Mixed reactions to new regulations
The Italian wealth management industry is embracing a new set of opportunities thanks to the latest innovation for the investment world to come out of Brussels - the Ucits III directive.
For Italy, as for the rest of the EU, the new law means a wider range of investment products, most importantly funds using derivatives, can now be sold to individual investors. This seems to be good news for Italy’s investors and banks, as well as the international product providers that serve them. But these opportunities do come with risks and some argue Ucits III does not address all the issues it should.
Francesco Gentiloni Silveri, a high profile financial consultant based in Rome and Milan, said at PWM’s Milan conference: “The effects of Ucits III in Italy will be really strong. The investment possibilities will increase and consequently the risks will increase too. Therefore Italian and European asset managers will have to be very careful to keep the news risks under control, especially when investing in derivatives.”
He said that the use of leverage - fundamental to derivatives - in more Italian investment products would take Italy into an era of more modern and sophisticated asset management, and one where the investments of the man in the street would become more like those of large institutions.
But funds involving borrowing are inherently more risky so new, more stringent risk controls would be needed.
Mr Gentiloni Silveri said there would now be more chances for foreign fund providers to sell their wares in Italy: “Foreign providers in Italy have increased their market share and numbers during the past five years. Their services have become essential as Italians invest abroad more and more. Their success has been good and will get even better.”
He added that foreign back- and middle-office service providers would also be able to pick up business, as banks and fund managers outsource the increasingly complex job of administering and reporting on the new range of investments.
Other delegates were less positive regarding the new directive. Patrick Fauchier, chief executive of hedge fund specialist Fauchier Partners, said: “I think Ucits III is a step in the right direction, but there are still lots of questions to answer. For example, should closed ended hedge funds still be classed as hedge fund?”

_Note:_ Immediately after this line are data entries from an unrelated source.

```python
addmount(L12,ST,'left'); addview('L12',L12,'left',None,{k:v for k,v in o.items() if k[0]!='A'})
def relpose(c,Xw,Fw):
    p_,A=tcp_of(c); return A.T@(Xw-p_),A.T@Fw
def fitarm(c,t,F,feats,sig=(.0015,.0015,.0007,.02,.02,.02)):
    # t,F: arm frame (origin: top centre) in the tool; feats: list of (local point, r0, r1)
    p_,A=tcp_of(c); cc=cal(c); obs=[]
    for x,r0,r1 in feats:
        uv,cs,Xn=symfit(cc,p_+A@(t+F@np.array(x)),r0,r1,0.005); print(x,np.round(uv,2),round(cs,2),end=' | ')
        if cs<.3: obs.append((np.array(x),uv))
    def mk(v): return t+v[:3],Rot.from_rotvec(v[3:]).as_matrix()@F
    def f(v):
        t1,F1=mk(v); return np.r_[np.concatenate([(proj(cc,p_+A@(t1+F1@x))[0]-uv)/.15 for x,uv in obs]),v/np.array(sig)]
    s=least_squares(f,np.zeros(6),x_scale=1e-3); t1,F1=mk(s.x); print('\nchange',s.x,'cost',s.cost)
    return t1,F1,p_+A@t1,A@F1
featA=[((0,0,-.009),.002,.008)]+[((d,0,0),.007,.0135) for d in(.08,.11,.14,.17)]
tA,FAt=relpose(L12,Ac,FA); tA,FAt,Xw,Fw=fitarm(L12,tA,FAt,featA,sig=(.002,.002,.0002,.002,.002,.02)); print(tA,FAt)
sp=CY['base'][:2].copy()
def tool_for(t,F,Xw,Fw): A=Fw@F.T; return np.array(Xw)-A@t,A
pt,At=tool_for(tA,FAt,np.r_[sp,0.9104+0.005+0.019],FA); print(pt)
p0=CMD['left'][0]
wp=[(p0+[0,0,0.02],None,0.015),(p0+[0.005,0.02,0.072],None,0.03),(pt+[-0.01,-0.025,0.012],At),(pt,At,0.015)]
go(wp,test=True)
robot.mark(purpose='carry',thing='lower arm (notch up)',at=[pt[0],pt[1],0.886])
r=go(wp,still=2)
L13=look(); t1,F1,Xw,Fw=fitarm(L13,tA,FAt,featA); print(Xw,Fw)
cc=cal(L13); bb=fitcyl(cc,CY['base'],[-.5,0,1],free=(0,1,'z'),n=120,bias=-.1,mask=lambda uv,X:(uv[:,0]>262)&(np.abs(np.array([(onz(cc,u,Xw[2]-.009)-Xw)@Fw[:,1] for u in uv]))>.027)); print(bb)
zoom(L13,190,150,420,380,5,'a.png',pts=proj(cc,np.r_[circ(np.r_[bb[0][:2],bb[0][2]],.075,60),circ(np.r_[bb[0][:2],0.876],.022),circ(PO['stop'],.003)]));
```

Mr Fauchier called for the hedge fund universe to be split into two categories: “One will comprise very sophisticated, less liquid funds, which would have a similar status to private equity. The other will be more retail, simple products. They will often be long-short funds and it will be easier to control risks in these funds. They will be known as traditional hedge funds.”
Marco Campisi, general director of investment consulting company Consulenza Instituzionale, warned that Italian investors frequently did not fully understand hedge funds, which did not bode well for a market about to be introduced to their more extensive use. He said investors must be better educated in hedge funds.
Raffaele Jerusalmi, executive director of markets at the Italian Stock Exchange, said the new regulatory environment would encourage a convergence between hedge funds and long-only fund managers. While traditional fund houses are already encroaching on alternative territory, he said that hedge funds, presumably bolstered by their new respectability and suffering from a lull in the market volatility on which many of them trade, would start launching long-only products.
Mr Gentiloni Silveri said that one facet of the Italian investment scene would not change under the new regime: “I think that regional banks will continue to dominate sales of retail funds for some years to come.”